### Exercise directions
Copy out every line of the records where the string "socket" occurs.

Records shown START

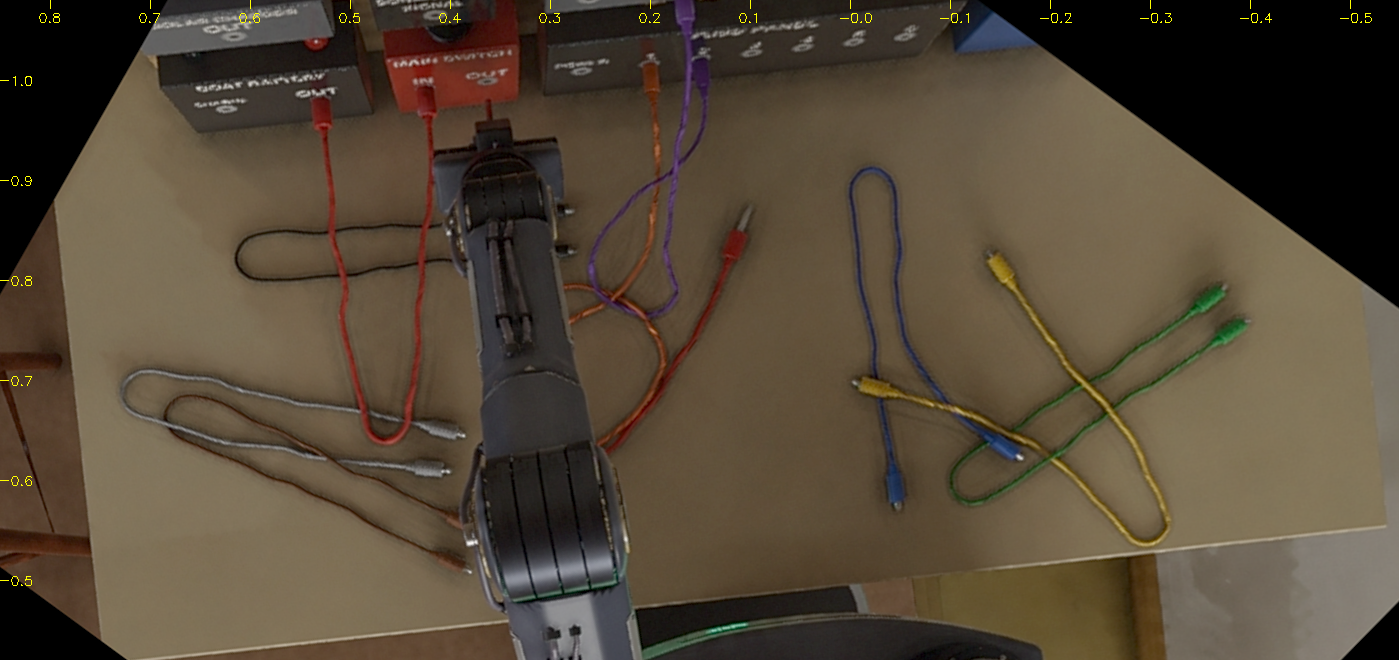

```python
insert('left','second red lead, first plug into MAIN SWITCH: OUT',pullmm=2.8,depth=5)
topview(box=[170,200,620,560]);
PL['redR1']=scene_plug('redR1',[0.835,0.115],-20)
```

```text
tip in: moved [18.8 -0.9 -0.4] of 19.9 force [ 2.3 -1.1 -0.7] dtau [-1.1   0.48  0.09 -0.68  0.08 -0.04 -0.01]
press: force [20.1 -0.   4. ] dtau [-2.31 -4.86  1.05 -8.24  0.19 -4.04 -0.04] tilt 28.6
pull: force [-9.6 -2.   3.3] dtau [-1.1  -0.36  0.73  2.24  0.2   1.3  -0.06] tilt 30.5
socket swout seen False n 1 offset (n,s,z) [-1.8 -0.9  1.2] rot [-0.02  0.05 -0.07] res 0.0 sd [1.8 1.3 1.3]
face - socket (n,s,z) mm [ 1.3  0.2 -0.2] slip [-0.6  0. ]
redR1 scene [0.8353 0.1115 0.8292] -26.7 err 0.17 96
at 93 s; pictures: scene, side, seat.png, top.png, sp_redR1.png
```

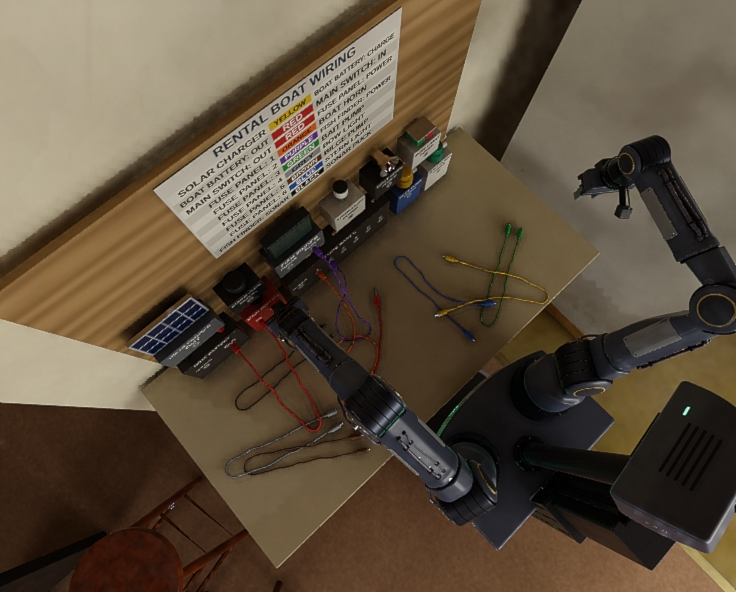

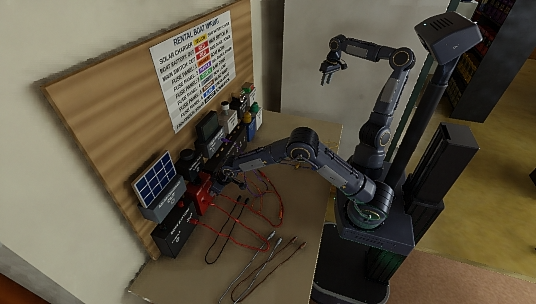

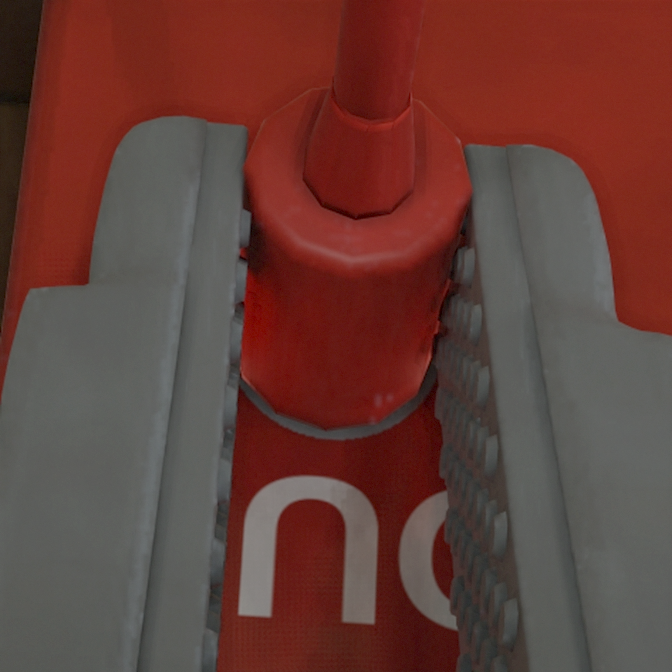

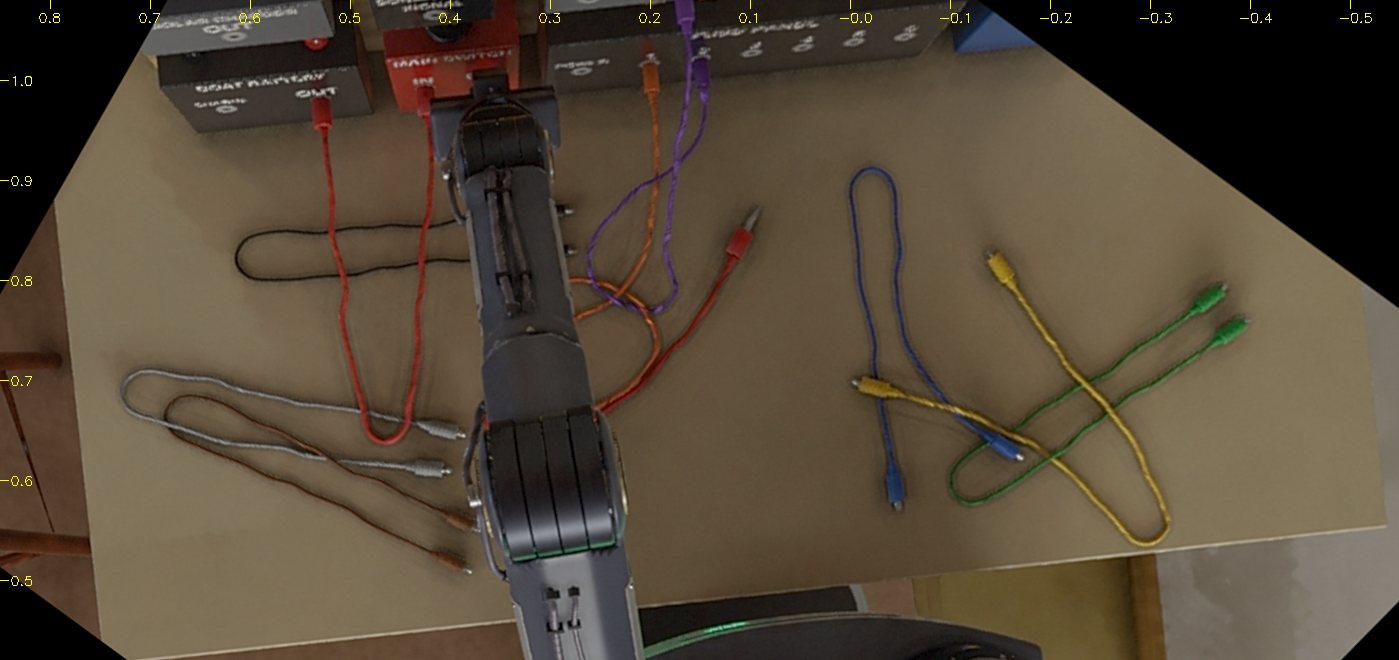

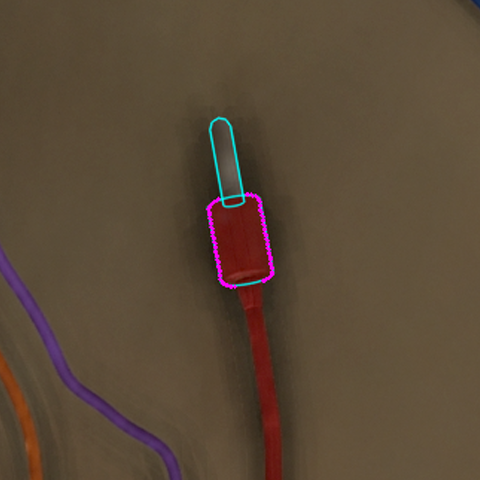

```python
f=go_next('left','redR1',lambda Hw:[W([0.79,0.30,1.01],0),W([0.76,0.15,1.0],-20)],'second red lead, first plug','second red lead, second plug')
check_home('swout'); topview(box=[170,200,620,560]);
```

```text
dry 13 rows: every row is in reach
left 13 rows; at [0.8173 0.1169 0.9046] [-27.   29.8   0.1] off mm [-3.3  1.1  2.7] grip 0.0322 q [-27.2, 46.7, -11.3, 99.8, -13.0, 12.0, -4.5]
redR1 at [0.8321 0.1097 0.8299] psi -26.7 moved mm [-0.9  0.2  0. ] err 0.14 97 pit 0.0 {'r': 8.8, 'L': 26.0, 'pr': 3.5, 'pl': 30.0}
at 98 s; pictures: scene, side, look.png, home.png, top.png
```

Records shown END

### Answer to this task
socket swout seen False n 1 offset (n,s,z) [-1.8 -0.9  1.2] rot [-0.02  0.05 -0.07] res 0.0 sd [1.8 1.3 1.3]
face - socket (n,s,z) mm [ 1.3  0.2 -0.2] slip [-0.6  0. ]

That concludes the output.